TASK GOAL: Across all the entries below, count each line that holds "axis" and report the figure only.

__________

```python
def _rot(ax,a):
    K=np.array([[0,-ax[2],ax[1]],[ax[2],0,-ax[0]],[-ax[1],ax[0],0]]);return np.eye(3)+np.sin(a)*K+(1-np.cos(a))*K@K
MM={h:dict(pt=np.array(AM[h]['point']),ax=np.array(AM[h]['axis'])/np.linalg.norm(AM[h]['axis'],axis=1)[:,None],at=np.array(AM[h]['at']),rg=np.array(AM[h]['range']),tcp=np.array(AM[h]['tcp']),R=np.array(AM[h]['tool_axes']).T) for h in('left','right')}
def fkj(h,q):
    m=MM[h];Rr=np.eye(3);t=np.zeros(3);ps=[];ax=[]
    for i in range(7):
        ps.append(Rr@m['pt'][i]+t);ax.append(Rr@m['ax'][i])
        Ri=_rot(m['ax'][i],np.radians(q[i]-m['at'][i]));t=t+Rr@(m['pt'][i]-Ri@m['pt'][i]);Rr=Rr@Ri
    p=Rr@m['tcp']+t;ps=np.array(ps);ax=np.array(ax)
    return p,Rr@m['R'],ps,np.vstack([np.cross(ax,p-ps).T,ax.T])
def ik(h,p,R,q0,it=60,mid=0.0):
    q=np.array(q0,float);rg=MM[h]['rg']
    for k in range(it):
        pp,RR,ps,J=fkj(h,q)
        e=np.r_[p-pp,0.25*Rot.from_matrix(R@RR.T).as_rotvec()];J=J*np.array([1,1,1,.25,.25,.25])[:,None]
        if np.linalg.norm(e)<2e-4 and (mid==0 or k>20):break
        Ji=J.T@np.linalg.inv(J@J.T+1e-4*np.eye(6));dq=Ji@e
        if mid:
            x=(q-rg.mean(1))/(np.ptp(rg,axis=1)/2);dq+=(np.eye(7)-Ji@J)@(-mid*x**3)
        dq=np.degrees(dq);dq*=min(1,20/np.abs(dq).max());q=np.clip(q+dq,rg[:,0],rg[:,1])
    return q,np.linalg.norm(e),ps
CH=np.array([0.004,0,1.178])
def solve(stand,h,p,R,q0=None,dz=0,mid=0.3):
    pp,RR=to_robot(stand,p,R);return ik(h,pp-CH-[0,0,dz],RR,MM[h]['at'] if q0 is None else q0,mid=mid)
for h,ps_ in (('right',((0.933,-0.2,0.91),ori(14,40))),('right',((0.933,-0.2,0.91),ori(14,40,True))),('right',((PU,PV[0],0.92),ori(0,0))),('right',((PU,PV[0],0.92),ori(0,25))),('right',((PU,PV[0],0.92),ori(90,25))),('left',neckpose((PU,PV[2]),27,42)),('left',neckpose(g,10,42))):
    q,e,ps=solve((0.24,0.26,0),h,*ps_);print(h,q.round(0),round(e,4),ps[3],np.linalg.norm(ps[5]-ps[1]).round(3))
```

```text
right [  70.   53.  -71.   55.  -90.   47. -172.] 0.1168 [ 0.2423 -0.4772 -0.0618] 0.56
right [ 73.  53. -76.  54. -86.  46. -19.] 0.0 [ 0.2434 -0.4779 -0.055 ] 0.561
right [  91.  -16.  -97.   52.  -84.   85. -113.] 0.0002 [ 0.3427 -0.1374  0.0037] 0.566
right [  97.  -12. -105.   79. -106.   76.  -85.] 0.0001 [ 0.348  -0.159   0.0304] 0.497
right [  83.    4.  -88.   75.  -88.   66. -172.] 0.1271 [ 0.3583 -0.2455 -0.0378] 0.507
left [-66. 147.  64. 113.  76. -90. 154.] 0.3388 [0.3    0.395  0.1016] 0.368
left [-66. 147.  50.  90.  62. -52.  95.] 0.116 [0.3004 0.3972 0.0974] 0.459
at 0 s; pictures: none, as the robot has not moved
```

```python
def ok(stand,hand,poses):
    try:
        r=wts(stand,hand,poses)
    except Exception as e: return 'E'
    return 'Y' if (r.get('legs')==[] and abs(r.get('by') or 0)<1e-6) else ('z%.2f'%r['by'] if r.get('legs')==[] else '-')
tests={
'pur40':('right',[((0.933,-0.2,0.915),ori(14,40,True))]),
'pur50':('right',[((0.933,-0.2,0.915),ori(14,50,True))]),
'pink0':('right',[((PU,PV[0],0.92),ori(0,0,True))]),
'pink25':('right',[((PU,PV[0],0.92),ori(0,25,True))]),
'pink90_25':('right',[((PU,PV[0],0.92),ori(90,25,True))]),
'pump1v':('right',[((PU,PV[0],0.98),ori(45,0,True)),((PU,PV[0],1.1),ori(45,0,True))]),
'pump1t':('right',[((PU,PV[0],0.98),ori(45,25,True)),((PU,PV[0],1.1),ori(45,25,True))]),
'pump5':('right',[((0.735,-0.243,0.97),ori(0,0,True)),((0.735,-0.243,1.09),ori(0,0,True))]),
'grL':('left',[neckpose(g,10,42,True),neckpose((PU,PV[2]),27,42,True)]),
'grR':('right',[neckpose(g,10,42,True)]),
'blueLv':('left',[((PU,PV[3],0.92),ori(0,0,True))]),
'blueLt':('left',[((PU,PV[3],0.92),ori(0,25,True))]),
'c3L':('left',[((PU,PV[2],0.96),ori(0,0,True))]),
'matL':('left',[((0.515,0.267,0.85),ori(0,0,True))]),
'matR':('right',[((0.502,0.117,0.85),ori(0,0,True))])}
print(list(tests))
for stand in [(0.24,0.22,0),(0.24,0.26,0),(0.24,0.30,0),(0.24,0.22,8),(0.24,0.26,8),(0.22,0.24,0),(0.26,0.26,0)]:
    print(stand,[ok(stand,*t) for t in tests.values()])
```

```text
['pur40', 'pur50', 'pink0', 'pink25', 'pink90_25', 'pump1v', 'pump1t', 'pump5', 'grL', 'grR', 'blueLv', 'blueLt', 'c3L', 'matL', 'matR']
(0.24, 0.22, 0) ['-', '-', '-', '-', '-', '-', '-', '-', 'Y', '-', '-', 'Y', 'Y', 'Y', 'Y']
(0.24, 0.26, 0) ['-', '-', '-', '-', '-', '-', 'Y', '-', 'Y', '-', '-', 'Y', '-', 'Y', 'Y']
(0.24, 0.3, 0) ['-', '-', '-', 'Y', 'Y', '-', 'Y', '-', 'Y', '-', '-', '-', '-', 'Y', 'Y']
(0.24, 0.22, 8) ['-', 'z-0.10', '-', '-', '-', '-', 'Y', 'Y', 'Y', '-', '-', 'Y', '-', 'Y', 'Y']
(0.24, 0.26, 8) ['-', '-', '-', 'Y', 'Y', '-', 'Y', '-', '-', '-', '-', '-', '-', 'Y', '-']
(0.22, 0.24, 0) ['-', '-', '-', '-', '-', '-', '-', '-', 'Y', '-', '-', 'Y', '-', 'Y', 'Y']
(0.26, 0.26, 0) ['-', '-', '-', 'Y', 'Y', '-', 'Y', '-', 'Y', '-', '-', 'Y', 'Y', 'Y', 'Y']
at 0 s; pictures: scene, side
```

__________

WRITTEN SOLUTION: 2